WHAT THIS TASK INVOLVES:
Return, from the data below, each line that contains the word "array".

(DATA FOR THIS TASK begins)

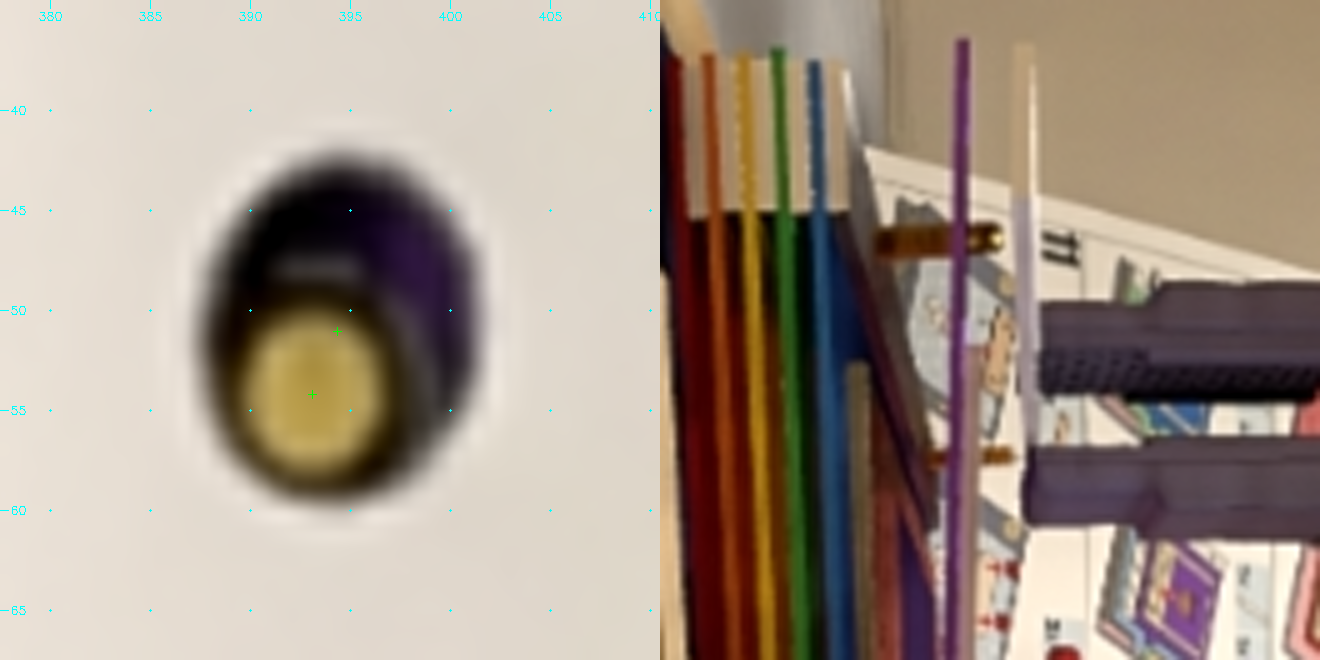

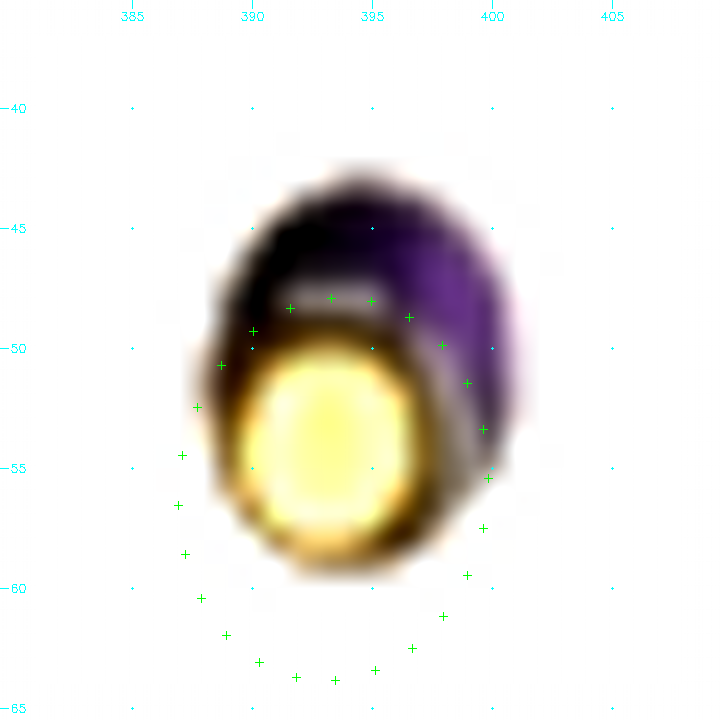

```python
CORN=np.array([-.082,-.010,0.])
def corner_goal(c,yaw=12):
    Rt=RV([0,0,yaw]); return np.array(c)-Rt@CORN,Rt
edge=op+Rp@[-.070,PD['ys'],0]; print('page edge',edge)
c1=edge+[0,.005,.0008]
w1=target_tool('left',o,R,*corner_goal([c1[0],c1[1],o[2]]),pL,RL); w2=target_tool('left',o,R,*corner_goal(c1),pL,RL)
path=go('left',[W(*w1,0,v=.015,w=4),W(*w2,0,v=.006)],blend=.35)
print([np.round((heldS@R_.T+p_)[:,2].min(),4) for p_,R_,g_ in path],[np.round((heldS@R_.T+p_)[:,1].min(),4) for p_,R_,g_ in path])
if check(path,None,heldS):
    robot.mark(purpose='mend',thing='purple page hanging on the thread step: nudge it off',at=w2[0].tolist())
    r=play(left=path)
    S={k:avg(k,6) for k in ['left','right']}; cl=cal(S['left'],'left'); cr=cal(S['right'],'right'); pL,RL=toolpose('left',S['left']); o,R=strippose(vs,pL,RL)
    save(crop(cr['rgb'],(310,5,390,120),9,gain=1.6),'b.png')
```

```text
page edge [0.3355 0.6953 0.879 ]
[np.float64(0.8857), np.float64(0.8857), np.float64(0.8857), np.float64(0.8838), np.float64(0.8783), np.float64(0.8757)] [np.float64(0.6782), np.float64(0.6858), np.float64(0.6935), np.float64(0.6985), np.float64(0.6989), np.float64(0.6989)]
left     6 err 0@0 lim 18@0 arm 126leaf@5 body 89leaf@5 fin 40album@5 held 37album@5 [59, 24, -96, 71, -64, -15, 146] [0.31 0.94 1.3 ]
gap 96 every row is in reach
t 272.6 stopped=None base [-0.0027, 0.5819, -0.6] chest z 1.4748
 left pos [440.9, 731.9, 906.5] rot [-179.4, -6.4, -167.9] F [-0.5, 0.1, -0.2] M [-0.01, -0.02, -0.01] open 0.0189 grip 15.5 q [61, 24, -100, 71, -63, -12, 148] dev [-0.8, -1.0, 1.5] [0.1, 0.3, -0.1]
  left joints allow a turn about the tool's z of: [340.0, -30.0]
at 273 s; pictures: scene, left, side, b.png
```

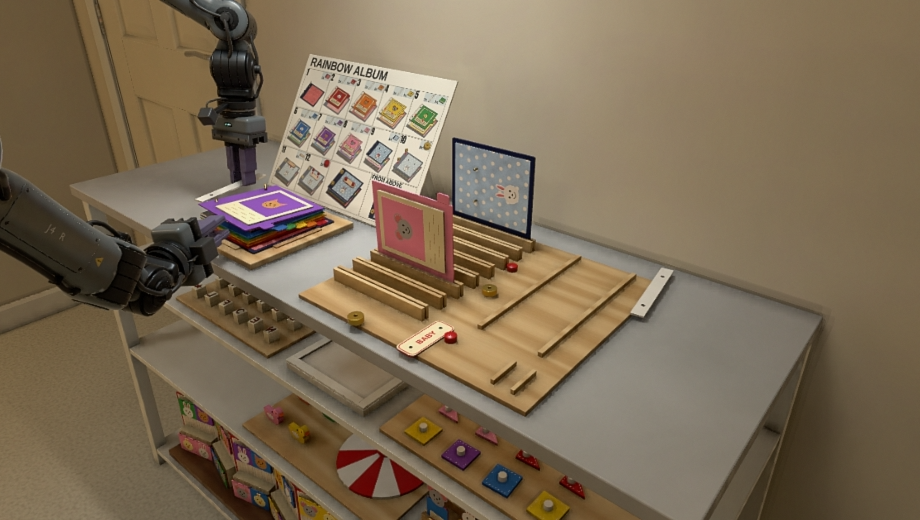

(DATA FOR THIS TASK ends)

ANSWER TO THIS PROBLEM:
CORN=np.array([-.082,-.010,0.])
    Rt=RV([0,0,yaw]); return np.array(c)-Rt@CORN,Rt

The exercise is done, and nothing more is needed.